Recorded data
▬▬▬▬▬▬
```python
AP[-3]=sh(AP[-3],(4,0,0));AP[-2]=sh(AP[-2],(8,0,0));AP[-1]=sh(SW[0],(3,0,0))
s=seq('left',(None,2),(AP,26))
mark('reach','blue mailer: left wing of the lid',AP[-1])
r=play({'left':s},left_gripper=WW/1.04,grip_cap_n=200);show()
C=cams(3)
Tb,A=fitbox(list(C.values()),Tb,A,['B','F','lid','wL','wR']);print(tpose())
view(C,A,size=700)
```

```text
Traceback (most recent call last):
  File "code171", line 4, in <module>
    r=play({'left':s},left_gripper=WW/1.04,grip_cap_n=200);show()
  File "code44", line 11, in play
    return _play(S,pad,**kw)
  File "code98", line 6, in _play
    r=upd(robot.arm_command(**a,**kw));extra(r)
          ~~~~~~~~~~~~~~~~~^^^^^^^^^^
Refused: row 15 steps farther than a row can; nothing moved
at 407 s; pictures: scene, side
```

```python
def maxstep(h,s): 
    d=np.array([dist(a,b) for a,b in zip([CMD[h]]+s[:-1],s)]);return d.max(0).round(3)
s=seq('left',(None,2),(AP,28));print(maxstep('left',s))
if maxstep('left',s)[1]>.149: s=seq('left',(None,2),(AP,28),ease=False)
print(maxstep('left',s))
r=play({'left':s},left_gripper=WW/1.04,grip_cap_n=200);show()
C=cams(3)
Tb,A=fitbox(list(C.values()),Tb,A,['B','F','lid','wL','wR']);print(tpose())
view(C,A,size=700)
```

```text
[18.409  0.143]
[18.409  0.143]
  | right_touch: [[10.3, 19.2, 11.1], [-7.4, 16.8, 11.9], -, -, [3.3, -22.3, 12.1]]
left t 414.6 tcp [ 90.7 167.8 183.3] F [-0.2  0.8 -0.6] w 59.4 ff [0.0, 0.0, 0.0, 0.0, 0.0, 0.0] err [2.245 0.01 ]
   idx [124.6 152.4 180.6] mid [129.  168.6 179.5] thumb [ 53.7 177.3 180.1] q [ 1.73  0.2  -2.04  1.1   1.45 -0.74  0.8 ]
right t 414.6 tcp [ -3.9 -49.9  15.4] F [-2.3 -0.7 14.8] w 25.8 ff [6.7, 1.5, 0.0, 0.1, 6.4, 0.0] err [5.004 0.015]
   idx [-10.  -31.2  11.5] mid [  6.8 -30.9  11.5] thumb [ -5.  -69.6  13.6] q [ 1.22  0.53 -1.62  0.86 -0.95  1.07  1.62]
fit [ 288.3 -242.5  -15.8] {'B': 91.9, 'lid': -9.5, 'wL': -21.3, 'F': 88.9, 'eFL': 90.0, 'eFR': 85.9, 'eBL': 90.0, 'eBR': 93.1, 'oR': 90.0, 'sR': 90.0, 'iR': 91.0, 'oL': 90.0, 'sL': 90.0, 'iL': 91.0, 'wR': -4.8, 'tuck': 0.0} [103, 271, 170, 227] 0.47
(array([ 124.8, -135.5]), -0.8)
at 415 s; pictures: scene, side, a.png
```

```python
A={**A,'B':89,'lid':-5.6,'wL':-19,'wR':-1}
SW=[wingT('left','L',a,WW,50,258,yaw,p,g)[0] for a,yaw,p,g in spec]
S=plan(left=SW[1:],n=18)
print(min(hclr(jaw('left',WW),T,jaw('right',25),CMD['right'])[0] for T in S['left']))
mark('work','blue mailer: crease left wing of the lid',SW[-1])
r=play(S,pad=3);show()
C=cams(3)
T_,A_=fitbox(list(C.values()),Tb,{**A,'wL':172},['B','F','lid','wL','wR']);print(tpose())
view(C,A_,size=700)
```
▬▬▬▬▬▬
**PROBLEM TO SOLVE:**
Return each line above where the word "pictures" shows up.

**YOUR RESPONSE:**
at 407 s; pictures: scene, side
at 415 s; pictures: scene, side, a.png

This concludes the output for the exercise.